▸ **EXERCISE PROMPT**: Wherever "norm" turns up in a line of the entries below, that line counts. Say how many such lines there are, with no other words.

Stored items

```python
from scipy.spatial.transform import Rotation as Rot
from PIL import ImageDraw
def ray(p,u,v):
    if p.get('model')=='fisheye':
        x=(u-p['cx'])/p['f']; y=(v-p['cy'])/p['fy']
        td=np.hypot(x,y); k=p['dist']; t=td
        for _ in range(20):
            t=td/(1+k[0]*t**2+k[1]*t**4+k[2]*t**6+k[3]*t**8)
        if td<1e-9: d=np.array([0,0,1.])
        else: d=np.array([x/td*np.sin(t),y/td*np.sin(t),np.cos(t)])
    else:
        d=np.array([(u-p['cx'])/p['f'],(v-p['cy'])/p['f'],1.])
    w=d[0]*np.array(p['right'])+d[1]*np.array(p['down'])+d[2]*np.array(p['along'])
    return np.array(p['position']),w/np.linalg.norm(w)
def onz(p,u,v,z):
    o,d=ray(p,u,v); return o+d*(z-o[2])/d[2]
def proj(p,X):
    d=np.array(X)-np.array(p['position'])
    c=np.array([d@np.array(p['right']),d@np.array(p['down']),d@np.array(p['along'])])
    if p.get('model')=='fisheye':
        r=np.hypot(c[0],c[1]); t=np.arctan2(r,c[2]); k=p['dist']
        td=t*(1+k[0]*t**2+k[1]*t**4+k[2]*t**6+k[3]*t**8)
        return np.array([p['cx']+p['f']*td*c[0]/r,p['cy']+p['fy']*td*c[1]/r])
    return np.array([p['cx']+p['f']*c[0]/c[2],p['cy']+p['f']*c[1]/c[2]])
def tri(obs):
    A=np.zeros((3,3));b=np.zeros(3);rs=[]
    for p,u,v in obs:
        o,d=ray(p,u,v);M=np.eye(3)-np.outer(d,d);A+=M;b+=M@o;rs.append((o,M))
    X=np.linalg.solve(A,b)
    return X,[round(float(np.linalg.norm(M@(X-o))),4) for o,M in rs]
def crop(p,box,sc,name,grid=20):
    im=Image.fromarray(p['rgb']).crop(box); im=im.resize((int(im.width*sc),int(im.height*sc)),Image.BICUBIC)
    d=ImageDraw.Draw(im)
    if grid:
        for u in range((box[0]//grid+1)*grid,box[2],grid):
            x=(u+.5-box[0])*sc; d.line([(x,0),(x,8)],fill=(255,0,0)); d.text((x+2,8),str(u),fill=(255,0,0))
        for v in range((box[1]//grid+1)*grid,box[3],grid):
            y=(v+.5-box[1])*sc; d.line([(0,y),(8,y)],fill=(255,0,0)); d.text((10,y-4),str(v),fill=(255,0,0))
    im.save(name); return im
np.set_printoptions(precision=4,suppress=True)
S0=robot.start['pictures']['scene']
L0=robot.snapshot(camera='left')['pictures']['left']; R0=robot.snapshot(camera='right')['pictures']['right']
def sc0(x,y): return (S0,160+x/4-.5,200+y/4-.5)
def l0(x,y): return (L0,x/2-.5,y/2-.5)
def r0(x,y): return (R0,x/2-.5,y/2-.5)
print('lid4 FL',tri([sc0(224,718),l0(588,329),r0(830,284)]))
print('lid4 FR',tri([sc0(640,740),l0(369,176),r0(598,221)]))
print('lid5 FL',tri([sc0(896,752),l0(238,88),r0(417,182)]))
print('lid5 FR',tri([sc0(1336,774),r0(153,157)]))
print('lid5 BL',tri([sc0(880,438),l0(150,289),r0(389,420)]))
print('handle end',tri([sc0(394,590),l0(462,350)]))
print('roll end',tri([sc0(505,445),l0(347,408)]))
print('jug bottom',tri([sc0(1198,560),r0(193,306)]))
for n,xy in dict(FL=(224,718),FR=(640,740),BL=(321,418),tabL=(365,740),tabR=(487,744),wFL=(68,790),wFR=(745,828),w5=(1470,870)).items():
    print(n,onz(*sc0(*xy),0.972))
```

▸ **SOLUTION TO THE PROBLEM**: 2